Woodward was at one time a good man, in the mercantile view of the phrase, for he was a rich man. Unfortunately, he was induced by Spranger Barry to become partner with him in the Dublin Theatre,—in which venture, Woodward lost all he had saved; and Barry, too, made shipwreck of his fortune. Garrick passed from the stage to years of repose and enjoyment. Barry and Woodward could not quit it till, having had more than enough of labour, Death summoned them to a, perhaps, not unwelcome rest.
Little is known of the origin of Edward Shuter.
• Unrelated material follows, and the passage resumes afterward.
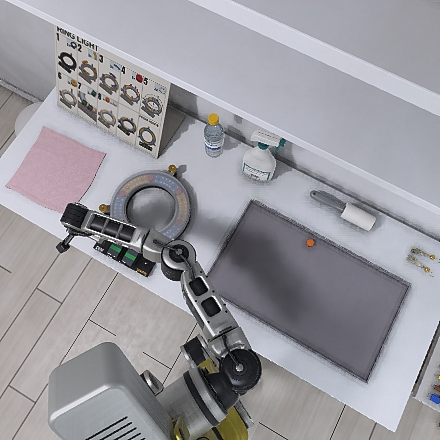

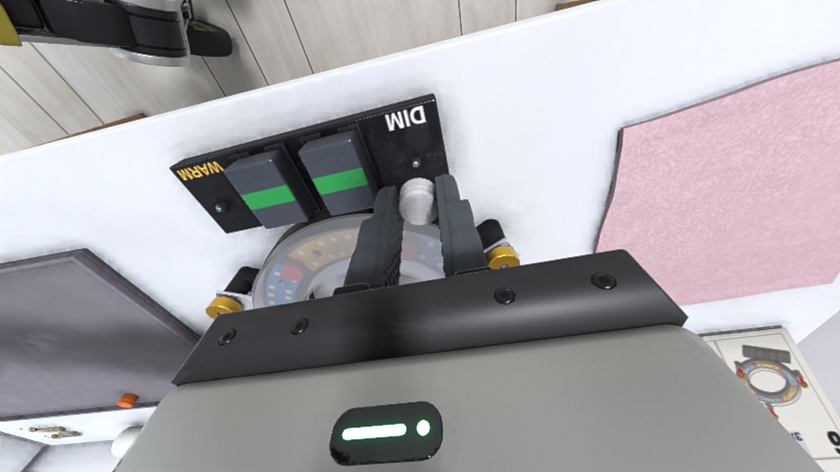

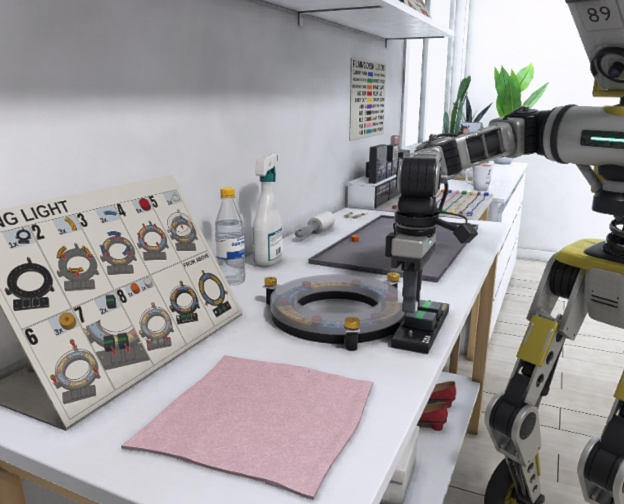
Small trust can be placed in the report that he was the son of a clergyman—not because he himself was, at one time, only a billiard-marker, or that he could with difficulty read his parts, and had much perplexity in even signing his own name; but because Ned himself never boasted of it. What is certain of him is, that he was an actor entirely of the Garrick period, commencing his vocation as Catesby, at Richmond, in 1744, and concluding as Falstaff, to the Prince, in "Henry V.,"[125] of Lewis, played for his own benefit, at Covent Garden, in May 1776.
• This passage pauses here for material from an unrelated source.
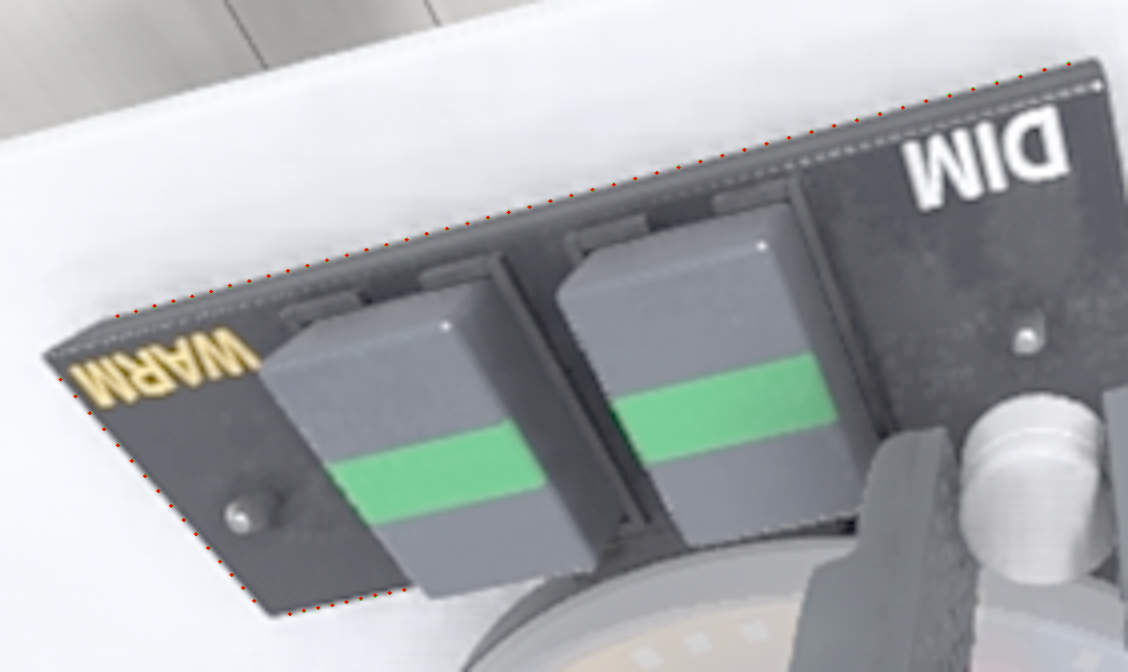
I suppose Chapman, who directed the theatre at Richmond, was struck by the rich humour of the billiard-marker; but it was strange that a low comedian should make his début in so level a part as Catesby. He was then, however, a mere boy. In June 1746, when he acted Osrick and third Witch in "Macbeth," Garrick playing Hamlet and the Thane, he was designated "Master Shuter." Thence, to the night on which he went home to die, after playing Falstaff, his life was one of intense professional labour, with much jollification, thoughtlessness, embarrassment, gay philosophy, hard drinking, and addiction to religion, as it was expounded by Whitfield.
He played through the entire range of a wide comic repertory, and among the characters which he originated are Papillion in the "Liar," Justice Woodcock, Druggett, Abrahamides, Croaker, Old Hardcastle, and Sir Anthony Absolute. His most daring effort was in once attempting Shylock! There are few comic actors who have had such command over the muscles of the face as Shuter. He could do what he liked with them, and vary the laughter as he worked the muscles. Not that he depended on grimace; this was only the ally of his humour, and both were impulsive—as the man was by nature; he often stirred the house with mirth by saying something better than the author had put down for him. Off, as on the stage, it was Shuter's characteristic that he pleased everybody—and ruined himself. I never pass his old lodgings in Denzil Street without thinking kindly of the eccentric but kind-hearted player. Some laughed at him, perhaps, for taking to serious ways, without abandoning his old gay paths of delight; but the former was of his sincerity, the latter of his weakness. That he should choose to follow Calvinistic Whitfield rather than Arminian Wesley, does seem singular; but poor Ned felt that if salvation depended on works, "Pilgarlick," as Whitfield called him, was lost; whereas faith rescued him, and Shuter could believe. He did something more; works he added to his faith, though he made no account of them. Of all the frequenters of Whitfield's Tabernacle in Tottenham Court Road there was no more liberal giver than the shattered, trembling, laughing, hoping, fearing, despairing—in short, much perplexed actor and man, who oscillated between Covent Garden stage and the Tabernacle pulpit, and meditated over his pipe and bottle in Drury Lane upon the infinite varieties of life. And therewith exit, Shuter; and enter, Mr. Foote.
Mr. Shuter as Justice Woodcock.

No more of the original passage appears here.